Autores principais:Scotta, Isabella Cristina
Assunto:Produção distribuída de energia Microrredes Turbinas eólicas e pico-hídricas Inversores eletrónicos Circuito de proteção contra sobretensão
Ano:2021
País:Portugal
Tipo de documento:dissertação de mestrado
Tipo de acesso:acesso aberto
Instituição associada:Instituto Politécnico de Bragança
Idioma:português
Origem:Biblioteca Digital do IPB
Descrição
Resumo:O uso de energias renováveis, nomeadamente, fotovoltaica, eólica e hídrica, é uma alternativa para reduzir a emissão de poluentes e aumentar a produção dispersa de energia e a sua integração na rede elétrica ou em microrredes. A presente dissertação tem como objetivo implementar e validar um sistema de proteção eletrónico que permite acoplar turbinas eólicas e pico-hídricas com inversores eletrónicos.
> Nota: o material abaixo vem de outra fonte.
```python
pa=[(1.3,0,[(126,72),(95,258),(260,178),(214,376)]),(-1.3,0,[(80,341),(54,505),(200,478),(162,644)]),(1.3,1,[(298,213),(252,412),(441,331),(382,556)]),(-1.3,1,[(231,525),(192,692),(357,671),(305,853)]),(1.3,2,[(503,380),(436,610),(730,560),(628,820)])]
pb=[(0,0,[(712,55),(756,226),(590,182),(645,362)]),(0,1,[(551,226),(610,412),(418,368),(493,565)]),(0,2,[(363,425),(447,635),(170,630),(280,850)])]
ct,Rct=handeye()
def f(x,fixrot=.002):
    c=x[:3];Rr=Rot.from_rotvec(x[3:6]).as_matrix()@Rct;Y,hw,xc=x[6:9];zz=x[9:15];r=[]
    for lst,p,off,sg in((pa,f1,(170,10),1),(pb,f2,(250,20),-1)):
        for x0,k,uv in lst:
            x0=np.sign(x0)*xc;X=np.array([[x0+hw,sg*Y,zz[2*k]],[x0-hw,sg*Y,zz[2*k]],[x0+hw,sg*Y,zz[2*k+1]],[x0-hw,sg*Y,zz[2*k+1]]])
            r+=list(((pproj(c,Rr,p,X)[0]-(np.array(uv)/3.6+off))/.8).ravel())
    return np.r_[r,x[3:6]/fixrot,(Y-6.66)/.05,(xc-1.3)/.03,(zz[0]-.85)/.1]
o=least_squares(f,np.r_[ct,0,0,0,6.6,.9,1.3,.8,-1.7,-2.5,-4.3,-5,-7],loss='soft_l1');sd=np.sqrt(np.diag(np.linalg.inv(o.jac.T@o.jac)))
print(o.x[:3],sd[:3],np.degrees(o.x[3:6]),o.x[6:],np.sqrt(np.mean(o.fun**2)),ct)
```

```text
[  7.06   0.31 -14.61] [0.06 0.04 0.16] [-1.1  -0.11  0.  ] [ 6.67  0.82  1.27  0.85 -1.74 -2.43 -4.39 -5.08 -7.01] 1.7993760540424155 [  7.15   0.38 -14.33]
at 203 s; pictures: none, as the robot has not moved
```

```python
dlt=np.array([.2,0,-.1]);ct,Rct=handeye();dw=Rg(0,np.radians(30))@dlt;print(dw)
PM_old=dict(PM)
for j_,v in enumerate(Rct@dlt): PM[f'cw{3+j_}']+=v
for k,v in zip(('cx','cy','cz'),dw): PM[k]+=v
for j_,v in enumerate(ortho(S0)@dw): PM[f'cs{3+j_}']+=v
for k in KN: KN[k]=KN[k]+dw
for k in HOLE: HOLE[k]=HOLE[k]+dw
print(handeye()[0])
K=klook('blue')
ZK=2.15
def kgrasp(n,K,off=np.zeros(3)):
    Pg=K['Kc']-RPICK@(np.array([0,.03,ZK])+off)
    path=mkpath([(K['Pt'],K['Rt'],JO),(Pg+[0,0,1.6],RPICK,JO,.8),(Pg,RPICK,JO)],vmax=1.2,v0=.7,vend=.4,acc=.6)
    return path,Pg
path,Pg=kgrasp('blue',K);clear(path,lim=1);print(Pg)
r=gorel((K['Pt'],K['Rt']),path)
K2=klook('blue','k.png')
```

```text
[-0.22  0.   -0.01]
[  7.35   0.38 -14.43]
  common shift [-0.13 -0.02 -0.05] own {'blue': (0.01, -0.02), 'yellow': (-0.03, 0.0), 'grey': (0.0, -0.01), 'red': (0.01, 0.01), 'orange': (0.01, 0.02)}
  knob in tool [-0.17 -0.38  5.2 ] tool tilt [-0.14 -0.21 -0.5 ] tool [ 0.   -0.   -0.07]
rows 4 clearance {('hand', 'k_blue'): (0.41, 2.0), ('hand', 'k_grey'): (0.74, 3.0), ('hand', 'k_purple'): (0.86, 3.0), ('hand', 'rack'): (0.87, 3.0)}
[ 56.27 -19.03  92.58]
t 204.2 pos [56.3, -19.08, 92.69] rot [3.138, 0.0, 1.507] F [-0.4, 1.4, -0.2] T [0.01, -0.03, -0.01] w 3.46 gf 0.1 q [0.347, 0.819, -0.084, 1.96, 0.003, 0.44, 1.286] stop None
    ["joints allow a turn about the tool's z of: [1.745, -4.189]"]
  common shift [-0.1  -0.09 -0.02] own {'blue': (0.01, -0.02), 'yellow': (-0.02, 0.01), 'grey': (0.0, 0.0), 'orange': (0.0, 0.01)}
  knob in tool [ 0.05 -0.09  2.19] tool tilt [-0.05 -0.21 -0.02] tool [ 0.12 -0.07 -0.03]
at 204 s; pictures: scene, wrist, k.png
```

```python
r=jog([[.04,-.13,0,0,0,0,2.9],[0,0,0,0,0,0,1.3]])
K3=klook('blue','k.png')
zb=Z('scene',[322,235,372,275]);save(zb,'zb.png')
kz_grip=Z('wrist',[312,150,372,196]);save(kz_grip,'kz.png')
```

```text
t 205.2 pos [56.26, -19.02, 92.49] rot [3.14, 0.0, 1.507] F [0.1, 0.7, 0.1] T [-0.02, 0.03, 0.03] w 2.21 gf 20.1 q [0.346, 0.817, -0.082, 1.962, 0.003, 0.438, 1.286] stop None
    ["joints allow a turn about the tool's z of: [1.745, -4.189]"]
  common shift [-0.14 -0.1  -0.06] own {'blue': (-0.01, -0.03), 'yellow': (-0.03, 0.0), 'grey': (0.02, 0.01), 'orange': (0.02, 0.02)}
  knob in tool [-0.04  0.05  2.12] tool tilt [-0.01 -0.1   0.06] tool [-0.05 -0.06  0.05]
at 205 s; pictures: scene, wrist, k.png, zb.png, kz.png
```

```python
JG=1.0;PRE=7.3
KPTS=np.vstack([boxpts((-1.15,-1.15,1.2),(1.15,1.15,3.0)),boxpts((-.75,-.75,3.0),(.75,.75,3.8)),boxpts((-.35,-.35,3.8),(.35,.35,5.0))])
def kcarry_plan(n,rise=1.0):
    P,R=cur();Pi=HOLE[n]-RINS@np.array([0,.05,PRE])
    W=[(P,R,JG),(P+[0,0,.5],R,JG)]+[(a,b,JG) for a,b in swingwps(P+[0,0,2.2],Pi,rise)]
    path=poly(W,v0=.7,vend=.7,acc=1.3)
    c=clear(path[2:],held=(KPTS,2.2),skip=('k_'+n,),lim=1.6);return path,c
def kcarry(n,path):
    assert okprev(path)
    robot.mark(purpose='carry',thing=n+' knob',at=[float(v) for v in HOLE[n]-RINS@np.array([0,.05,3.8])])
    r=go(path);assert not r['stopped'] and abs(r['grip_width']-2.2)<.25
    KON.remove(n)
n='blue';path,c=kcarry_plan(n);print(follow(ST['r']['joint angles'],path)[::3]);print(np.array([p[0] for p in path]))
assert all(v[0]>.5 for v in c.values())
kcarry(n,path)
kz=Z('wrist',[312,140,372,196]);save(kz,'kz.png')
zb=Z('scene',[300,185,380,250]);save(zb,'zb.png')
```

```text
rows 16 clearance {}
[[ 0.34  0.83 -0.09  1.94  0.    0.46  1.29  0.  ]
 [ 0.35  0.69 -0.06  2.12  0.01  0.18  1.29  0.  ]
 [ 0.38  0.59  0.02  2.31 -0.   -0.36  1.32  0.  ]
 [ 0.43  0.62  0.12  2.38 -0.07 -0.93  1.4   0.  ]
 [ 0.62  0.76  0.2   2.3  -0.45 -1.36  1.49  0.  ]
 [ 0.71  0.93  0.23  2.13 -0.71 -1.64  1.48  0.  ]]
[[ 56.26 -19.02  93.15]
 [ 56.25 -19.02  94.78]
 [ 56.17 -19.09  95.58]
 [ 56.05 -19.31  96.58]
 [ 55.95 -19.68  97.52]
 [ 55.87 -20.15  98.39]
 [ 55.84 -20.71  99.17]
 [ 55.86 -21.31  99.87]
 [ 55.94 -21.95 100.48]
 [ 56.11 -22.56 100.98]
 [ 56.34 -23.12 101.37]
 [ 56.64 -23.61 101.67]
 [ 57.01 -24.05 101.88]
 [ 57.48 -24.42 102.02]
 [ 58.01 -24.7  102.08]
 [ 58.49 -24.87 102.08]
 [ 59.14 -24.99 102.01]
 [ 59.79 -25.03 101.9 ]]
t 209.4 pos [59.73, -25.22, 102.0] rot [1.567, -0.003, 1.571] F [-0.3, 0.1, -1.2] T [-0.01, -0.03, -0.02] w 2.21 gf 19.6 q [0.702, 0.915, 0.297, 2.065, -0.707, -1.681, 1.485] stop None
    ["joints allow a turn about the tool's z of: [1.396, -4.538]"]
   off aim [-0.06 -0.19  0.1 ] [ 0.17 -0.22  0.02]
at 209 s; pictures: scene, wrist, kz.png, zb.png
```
O sistema é constituído por circuitos eletrónicos que retificam e filtram a tensão de saída dos geradores acoplados às turbinas e protegem a entrada dos conversores eletrónicos, de ligação à rede, contra sobretensão. Na ausência desse sistema, caso seja aplicado um valor de tensão superior ao máximo suportado na entrada dos conversores, estes são danificados, já que a velocidade da turbina e, consequentemente a tensão de saída do gerador aumentam se trabalharem em vazio, ou seja, sem carga. A validação do sistema desenvolvido foi realizada em duas etapas e consiste em verificar os instantes em que as proteções atuam para dois casos: em vazio, quando não existe carga na saída do gerador; em excesso de potência, quando os inversores não conseguem processar toda a potência disponível no gerador. Na primeira etapa, três sistemas picohídricos reais são testados para observar o comportamento do circuito de proteção em vazio. O primeiro sistema consiste numa roda d’água ligada em um gerador que pode ir até os 300 W, os restantes referem-se a duas turbinas pico-hídricas, uma Pelton e outra Turgo, conectadas a geradores que podem fornecer até 1200 W. Na segunda etapa, testes adicionais são desenvolvidos em uma bancada com um aerogerador, a fim de simular o comportamento de uma pico-hídrica que fornece potência superior ao valor que o inversor fotovoltaico consegue processar. Além disso, oito modelos de inversores distintos foram testados e, independente de terem sido sincronizados com a rede elétrica, os circuitos de proteção projetados mostraram-se eficientes em todos os testes, pois limitaram o valor da tensão e da potência parametrizadas para cada inversor.